健康的な食事という点では、何もかもが常識破りで、餌の大部分を「脂肪」が占めているシロクマ(ホッキョクグマ)──人間なら心臓病を患うところだが、彼らは違う。
8日に発表された研究論文によると、その理由はシロクマの遺伝子にあるという。
米医学誌セル(Cell)で論文を発表したデンマーク、中国、米国の国際研究チームによると、シロクマが北極で生き延びることができているのは、脂肪の代謝および血液による移動をつかさどる遺伝子内で、短期間に起きた進化のおかげだという。
シロクマと近縁種のヒグマのゲノムを比較した研究によると、こうした進化はすべて、シロクマがヒグマから分岐した後、最近50万年以内に起きたという。
これまでの推算では、シロクマとヒグマの分岐が起きたのは60万年前から500万年前の間とされていたため、今回の研究で、シロクマがこれまで考えられていたよりもずっと若い生物種であることが明らかになっている。
米カリフォルニア大学バークレー校(University of California, Berkeley)のラスムス・ニールセン(Rasmus Nielsen)教授(統合生物学・統計学)は「分岐時間がこれほど短いとは、本当に驚くべきことだ」と語り、「北極の環境に対してシロクマが果たした他に類のない適応のすべては、非常に短時間で進化したにちがいない」と続けた。
研究チームによると、何がきっかけでシロクマがヒグマから分岐・進化したかは不明だが、この進化が起きた時期は、温暖な間氷期と一致するという。
この時期、ヒグマは温暖な気候に促され、従来よりさらに北へと進出した可能性がある。
そして再び気候が寒冷化した際、取り残されたヒグマの群れは、雪深く寒冷な新環境に適応せざるを得ない状況に追い込まれたのかもしれない。
シロクマは脂身の多いアザラシを主食としており、子に与える乳には脂肪が3分の1近く含まれている。
シロクマの全体重の約50%を占めるのは、筋肉や骨ではなく、脂肪分だ。

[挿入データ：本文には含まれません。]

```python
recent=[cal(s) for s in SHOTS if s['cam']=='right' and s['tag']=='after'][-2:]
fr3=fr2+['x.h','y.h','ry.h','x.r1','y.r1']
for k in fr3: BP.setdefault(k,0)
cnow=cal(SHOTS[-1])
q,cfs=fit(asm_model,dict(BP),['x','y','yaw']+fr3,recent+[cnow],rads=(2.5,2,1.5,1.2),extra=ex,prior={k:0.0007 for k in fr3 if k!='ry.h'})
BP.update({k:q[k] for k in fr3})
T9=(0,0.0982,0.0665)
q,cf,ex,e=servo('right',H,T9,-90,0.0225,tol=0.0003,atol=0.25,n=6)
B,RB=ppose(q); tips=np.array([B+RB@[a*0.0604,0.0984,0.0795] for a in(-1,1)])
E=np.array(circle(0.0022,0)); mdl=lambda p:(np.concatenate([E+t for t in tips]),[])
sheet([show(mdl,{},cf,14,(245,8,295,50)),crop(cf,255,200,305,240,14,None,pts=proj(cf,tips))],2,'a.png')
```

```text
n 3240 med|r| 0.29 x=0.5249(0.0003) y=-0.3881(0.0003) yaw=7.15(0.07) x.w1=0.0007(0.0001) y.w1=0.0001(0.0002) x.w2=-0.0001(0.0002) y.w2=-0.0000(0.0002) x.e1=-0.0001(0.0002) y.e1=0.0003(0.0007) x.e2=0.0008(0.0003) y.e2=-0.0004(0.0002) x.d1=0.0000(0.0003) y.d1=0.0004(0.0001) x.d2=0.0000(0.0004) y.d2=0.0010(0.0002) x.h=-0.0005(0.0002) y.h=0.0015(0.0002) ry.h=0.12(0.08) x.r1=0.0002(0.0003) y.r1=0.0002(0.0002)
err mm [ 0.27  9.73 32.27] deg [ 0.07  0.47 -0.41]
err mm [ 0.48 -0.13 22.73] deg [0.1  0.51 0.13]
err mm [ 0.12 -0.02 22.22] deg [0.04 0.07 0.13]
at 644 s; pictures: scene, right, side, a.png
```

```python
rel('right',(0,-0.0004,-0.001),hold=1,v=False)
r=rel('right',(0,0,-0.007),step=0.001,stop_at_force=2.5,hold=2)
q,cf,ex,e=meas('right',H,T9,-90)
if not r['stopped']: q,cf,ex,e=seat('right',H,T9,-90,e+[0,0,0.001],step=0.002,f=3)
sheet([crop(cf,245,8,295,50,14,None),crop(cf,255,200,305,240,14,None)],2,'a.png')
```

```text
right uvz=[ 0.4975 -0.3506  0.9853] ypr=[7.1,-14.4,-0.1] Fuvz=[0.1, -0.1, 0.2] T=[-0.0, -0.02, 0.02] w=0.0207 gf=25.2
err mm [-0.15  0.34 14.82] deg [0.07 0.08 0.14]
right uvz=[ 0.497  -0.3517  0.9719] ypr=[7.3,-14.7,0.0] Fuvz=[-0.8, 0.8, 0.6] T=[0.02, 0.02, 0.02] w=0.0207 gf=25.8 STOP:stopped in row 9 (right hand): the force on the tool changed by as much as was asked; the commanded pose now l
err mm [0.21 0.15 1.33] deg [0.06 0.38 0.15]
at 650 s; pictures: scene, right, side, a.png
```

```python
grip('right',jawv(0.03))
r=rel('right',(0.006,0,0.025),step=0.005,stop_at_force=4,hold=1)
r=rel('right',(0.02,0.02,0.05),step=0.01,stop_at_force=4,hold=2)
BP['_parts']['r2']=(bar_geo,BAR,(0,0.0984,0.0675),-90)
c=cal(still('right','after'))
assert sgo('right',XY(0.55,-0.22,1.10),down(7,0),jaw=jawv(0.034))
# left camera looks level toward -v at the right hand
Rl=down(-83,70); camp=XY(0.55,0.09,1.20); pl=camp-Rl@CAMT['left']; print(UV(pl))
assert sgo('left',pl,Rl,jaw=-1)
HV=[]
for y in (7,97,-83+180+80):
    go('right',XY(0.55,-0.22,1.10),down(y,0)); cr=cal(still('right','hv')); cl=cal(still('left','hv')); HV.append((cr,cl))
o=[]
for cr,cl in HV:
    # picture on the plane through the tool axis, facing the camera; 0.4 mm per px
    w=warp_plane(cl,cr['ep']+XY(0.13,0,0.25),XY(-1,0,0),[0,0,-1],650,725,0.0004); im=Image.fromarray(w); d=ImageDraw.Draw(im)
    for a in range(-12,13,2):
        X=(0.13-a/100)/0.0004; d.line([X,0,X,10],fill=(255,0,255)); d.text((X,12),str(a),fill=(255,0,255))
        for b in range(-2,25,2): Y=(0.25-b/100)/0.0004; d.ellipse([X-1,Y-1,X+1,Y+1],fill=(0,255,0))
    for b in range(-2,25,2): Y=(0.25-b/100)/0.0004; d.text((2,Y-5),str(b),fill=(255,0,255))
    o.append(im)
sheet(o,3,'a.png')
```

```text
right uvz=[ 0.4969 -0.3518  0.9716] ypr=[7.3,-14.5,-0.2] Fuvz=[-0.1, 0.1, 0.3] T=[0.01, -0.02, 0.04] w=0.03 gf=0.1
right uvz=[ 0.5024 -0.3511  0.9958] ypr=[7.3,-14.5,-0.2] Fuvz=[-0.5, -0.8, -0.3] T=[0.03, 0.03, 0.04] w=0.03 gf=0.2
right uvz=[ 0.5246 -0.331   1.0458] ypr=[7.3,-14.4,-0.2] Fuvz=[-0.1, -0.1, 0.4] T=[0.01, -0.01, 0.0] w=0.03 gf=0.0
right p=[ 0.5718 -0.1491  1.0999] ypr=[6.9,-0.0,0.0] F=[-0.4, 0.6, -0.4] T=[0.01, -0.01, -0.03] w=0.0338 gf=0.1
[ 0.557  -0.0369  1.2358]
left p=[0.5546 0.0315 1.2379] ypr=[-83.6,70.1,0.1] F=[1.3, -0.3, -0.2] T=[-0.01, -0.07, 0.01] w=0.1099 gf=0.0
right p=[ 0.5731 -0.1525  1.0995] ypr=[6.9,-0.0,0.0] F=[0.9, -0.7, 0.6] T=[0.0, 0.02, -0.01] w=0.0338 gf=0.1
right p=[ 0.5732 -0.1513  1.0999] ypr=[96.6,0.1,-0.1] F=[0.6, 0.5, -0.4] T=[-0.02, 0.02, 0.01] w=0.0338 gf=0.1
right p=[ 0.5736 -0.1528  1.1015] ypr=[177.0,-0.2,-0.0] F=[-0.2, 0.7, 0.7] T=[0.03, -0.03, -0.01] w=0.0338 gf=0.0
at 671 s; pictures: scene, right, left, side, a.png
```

それに対し、健康な人間の体脂肪率は8~35%とされている。
■完全な肥満が良性の状態。
論文の主執筆者の1人で、カリフォルニア大学バークレー校の研究者のエライン・ロレンゼン(Eline Lorenzen)氏は「シロクマは、脂肪中心の生活を送っている」と語る。
ロレンゼン氏は「シロクマの場合、完全な肥満が良性の状態になっている」とし、「われわれは、シロクマがそうした状態にどのようにしてうまく対処できているのかを解明したいと思った」と述べた。
研究チームは、グリーンランド(Greenland)のシロクマ79頭から血液と組織のサンプルを採取。
そしてスウェーデン、フィンランド、米アラスカ(Alaska)州のグレーシャー国立公園(Glacier National Park)、アラスカ海岸沖のアドミラルティ・バラノフ・チチャゴフ(ABC)諸島(Admiralty, Baranof, and Chichagof Islands)のヒグマ10頭から採取した同サンプルと比較した。
その結果、最も選択性の強い遺伝子の1つは「APOB」であることを研究チームは発見した。
APOBは哺乳類で、LDLとして知られる「悪玉」コレステロールに含まれる主要タンパク質をコード化し、血液から細胞内に移動できるようにする遺伝子だ。
この遺伝子に生じた変化は、人間では危険性が高いと思われるレベルの高血糖、高トリグリセリド(TG)状態にシロクマがどのように対応しているかを示唆している。
研究チームは、肥満が増加している現代社会において、このシロクマの消化機能が、いつか人間の健康維持に役立つのではと期待を寄せている。
ニールセン教授は「比較ゲノミクス研究では、人間が直面する同様の状態に、他の生物がいかに対処しているかを学ぶことができる」と説明した。